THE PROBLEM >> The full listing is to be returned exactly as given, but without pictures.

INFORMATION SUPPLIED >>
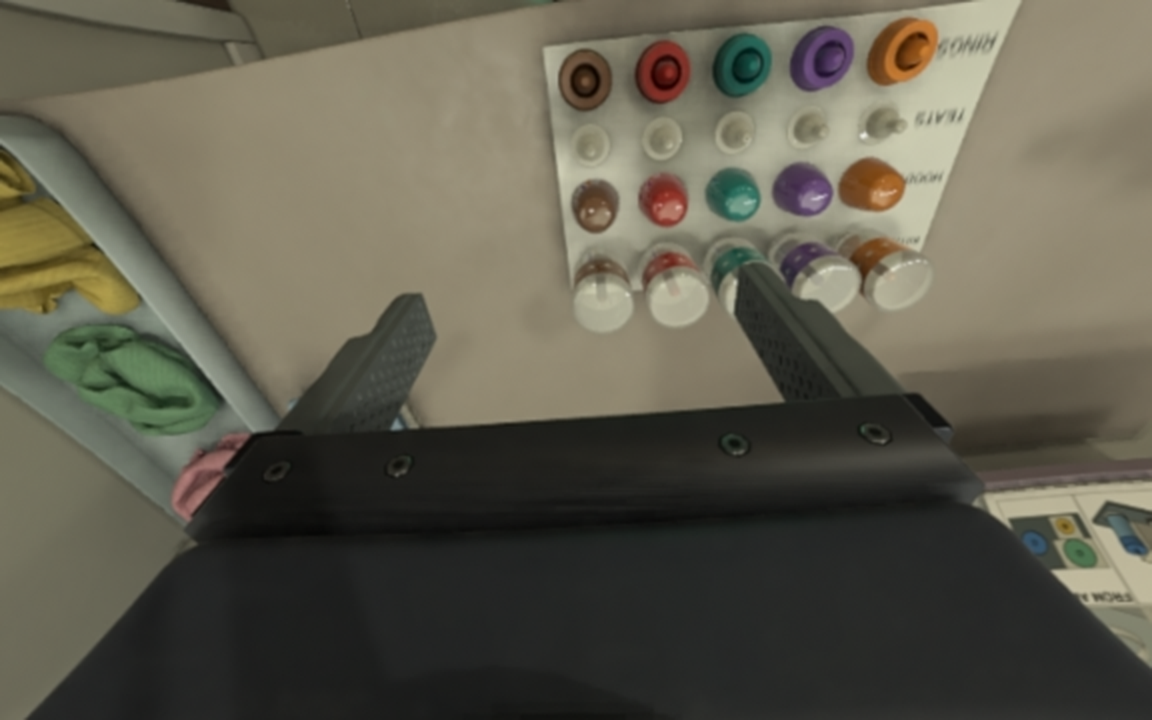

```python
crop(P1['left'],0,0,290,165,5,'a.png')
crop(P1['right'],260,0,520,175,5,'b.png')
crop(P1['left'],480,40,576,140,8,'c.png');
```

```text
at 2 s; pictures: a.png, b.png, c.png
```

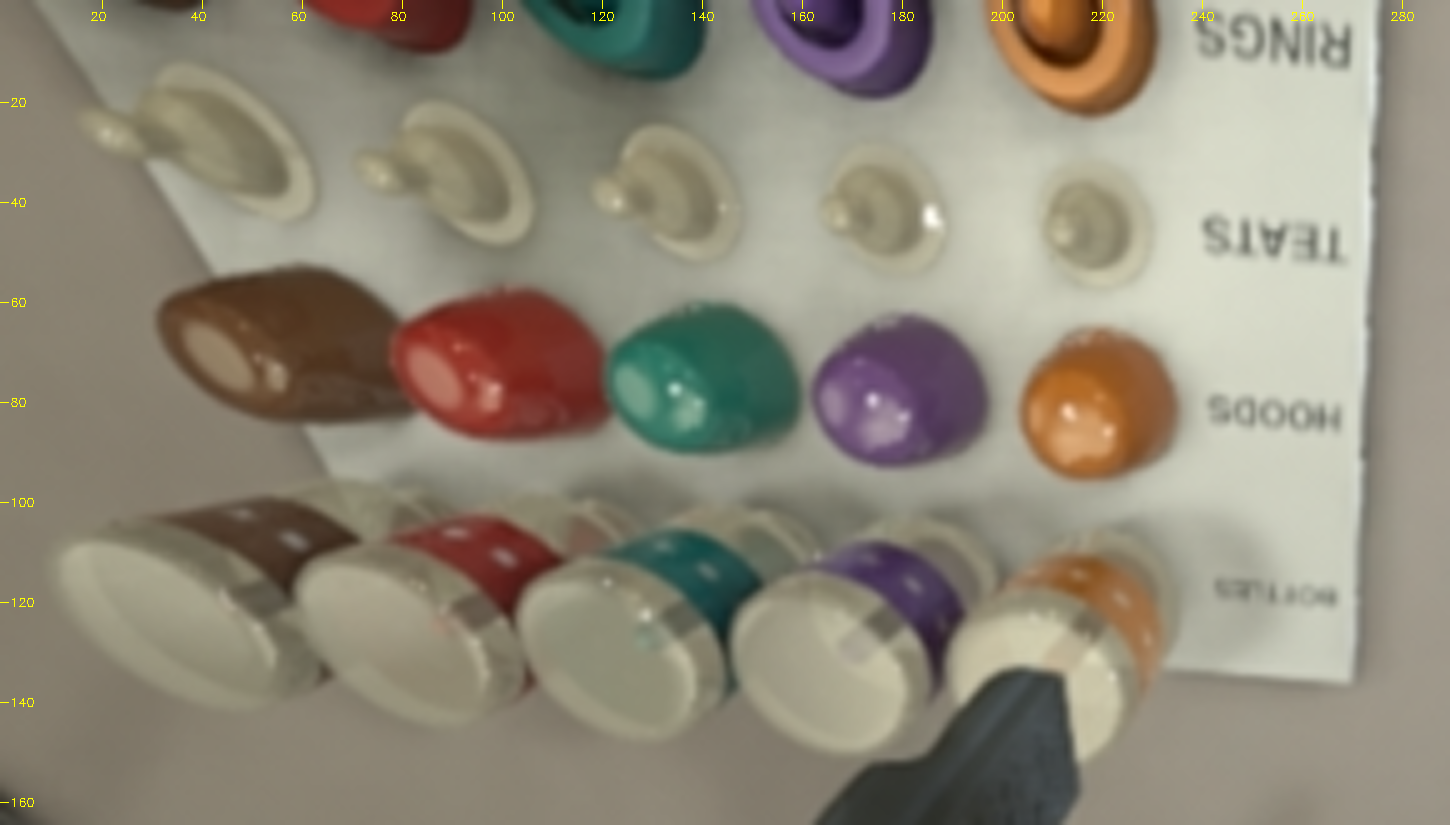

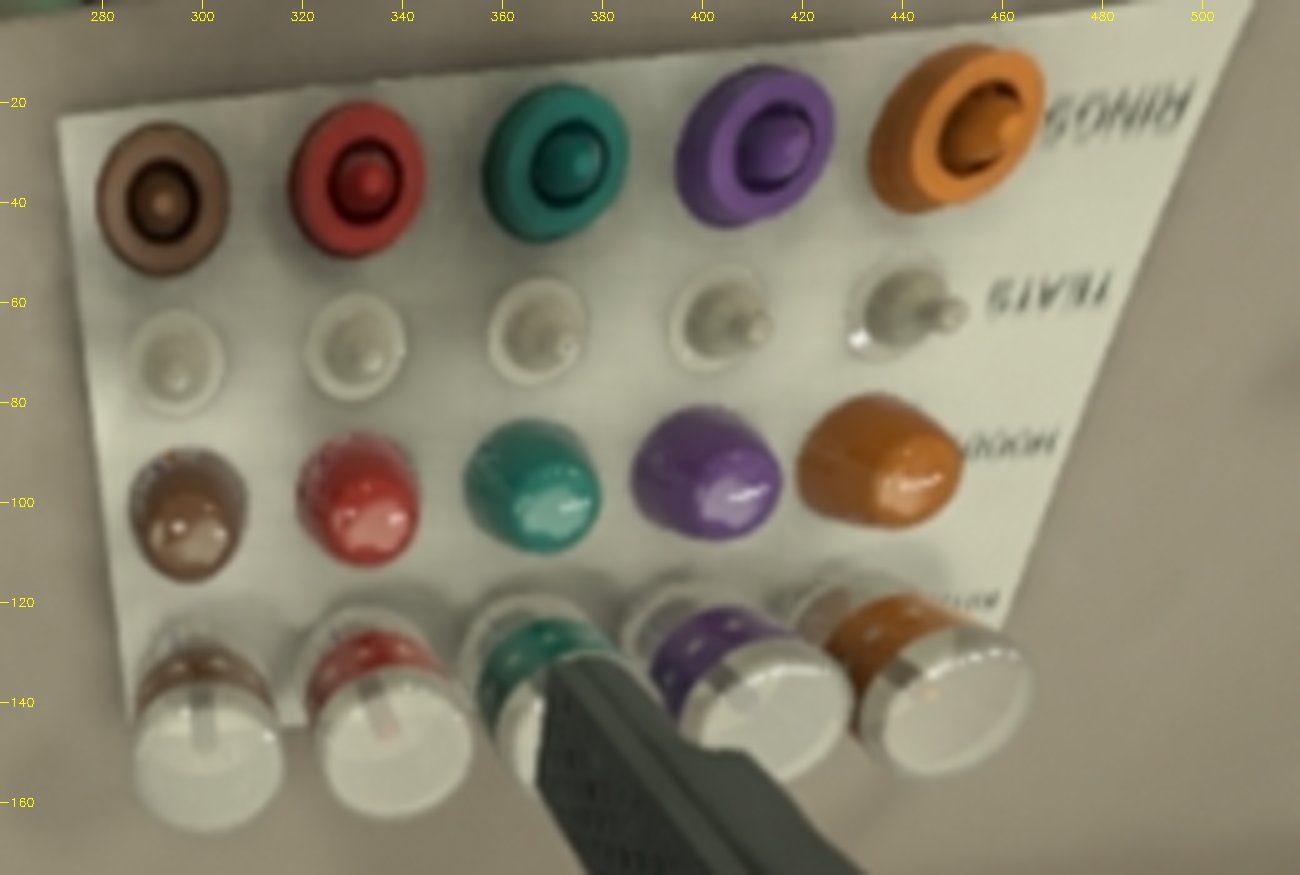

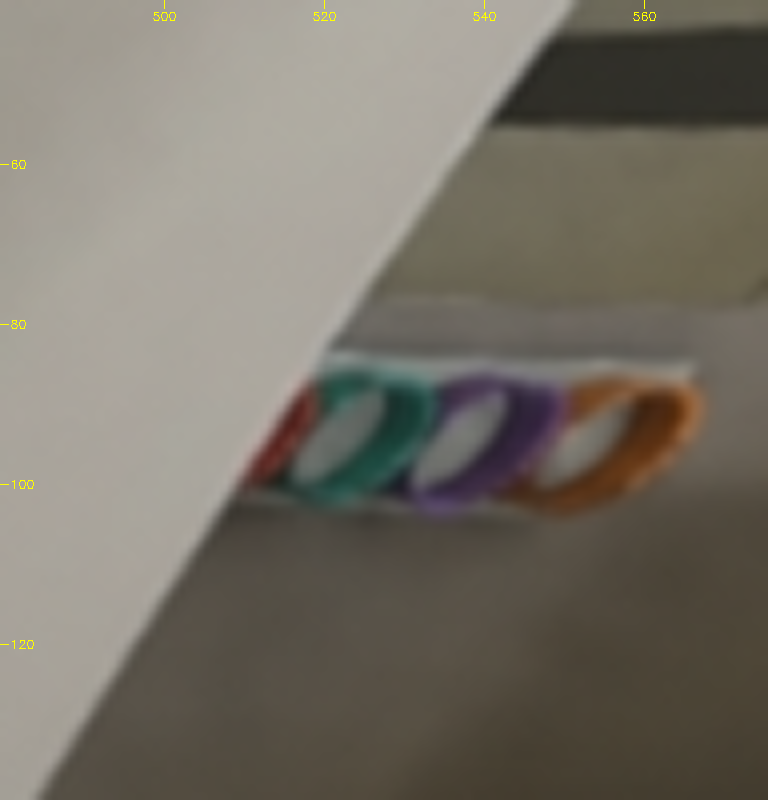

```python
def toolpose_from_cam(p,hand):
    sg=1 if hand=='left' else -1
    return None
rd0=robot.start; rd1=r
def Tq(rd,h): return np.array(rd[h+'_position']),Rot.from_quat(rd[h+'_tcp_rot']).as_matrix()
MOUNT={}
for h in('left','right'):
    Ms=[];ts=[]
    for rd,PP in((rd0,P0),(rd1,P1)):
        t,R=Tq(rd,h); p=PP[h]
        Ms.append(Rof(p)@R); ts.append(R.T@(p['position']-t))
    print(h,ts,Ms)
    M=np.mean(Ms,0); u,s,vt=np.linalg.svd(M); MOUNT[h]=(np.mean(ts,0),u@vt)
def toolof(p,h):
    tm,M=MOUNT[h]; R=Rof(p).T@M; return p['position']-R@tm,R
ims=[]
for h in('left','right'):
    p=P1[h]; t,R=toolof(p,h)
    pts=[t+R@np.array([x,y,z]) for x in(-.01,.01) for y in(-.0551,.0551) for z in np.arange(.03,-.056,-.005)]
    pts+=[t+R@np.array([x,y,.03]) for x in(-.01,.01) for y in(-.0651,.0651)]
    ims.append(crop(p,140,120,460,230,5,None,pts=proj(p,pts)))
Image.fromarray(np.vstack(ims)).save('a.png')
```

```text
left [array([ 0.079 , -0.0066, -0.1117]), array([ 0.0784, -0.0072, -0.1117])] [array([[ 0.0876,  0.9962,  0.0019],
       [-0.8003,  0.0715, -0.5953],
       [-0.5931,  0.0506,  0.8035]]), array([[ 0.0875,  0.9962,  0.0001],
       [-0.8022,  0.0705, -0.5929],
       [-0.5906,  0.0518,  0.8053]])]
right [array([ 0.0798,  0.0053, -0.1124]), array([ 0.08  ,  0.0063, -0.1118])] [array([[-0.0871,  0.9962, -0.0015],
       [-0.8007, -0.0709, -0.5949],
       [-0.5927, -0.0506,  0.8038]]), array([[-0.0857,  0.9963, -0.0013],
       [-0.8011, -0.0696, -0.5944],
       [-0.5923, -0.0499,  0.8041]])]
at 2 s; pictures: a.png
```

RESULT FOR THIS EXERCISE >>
```python
crop(P1['left'],0,0,290,165,5,'a.png')
crop(P1['right'],260,0,520,175,5,'b.png')
crop(P1['left'],480,40,576,140,8,'c.png');
```

```text
at 2 s; pictures: a.png, b.png, c.png
```




```python
def toolpose_from_cam(p,hand):
    sg=1 if hand=='left' else -1
    return None
rd0=robot.start; rd1=r
def Tq(rd,h): return np.array(rd[h+'_position']),Rot.from_quat(rd[h+'_tcp_rot']).as_matrix()
MOUNT={}
for h in('left','right'):
    Ms=[];ts=[]
    for rd,PP in((rd0,P0),(rd1,P1)):
        t,R=Tq(rd,h); p=PP[h]
        Ms.append(Rof(p)@R); ts.append(R.T@(p['position']-t))
    print(h,ts,Ms)
    M=np.mean(Ms,0); u,s,vt=np.linalg.svd(M); MOUNT[h]=(np.mean(ts,0),u@vt)
def toolof(p,h):
    tm,M=MOUNT[h]; R=Rof(p).T@M; return p['position']-R@tm,R
ims=[]
for h in('left','right'):
    p=P1[h]; t,R=toolof(p,h)
    pts=[t+R@np.array([x,y,z]) for x in(-.01,.01) for y in(-.0551,.0551) for z in np.arange(.03,-.056,-.005)]
    pts+=[t+R@np.array([x,y,.03]) for x in(-.01,.01) for y in(-.0651,.0651)]
    ims.append(crop(p,140,120,460,230,5,None,pts=proj(p,pts)))
Image.fromarray(np.vstack(ims)).save('a.png')
```

```text
left [array([ 0.079 , -0.0066, -0.1117]), array([ 0.0784, -0.0072, -0.1117])] [array([[ 0.0876,  0.9962,  0.0019],
       [-0.8003,  0.0715, -0.5953],
       [-0.5931,  0.0506,  0.8035]]), array([[ 0.0875,  0.9962,  0.0001],
       [-0.8022,  0.0705, -0.5929],
       [-0.5906,  0.0518,  0.8053]])]
right [array([ 0.0798,  0.0053, -0.1124]), array([ 0.08  ,  0.0063, -0.1118])] [array([[-0.0871,  0.9962, -0.0015],
       [-0.8007, -0.0709, -0.5949],
       [-0.5927, -0.0506,  0.8038]]), array([[-0.0857,  0.9963, -0.0013],
       [-0.8011, -0.0696, -0.5944],
       [-0.5923, -0.0499,  0.8041]])]
at 2 s; pictures: a.png
```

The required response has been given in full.